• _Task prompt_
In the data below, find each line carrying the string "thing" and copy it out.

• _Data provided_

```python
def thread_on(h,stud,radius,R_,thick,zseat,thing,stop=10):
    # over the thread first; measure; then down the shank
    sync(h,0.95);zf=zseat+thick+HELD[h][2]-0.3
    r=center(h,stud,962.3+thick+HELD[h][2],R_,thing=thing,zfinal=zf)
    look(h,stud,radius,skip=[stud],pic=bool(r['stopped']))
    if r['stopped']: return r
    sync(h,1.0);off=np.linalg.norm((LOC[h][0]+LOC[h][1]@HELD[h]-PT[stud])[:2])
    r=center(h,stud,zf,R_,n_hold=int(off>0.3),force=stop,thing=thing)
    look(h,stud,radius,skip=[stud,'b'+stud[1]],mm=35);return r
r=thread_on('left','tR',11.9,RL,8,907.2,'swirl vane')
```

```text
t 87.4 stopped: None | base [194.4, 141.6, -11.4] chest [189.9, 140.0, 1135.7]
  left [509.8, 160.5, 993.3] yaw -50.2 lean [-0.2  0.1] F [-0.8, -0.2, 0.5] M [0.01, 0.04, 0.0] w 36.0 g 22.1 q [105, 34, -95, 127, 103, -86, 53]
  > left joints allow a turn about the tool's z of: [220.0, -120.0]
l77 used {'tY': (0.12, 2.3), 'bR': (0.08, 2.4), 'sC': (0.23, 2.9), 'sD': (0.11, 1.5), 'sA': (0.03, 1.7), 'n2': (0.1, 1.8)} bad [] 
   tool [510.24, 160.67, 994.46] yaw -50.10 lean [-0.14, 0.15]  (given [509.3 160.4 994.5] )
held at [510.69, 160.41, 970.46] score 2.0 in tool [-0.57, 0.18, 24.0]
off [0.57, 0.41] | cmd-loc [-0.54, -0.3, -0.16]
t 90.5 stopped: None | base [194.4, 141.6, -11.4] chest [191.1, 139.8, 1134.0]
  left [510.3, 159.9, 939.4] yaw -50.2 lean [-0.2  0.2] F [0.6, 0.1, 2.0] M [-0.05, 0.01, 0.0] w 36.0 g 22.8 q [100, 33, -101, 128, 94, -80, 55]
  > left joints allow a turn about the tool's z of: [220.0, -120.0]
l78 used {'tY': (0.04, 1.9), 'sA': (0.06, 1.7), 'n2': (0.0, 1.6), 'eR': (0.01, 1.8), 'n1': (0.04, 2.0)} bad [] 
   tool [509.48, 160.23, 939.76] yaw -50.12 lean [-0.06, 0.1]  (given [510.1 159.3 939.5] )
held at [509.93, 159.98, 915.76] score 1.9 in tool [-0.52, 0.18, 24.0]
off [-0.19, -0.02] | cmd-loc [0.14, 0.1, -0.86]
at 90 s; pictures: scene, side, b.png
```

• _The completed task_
def thread_on(h,stud,radius,R_,thick,zseat,thing,stop=10):
    r=center(h,stud,962.3+thick+HELD[h][2],R_,thing=thing,zfinal=zf)
    r=center(h,stud,zf,R_,n_hold=int(off>0.3),force=stop,thing=thing)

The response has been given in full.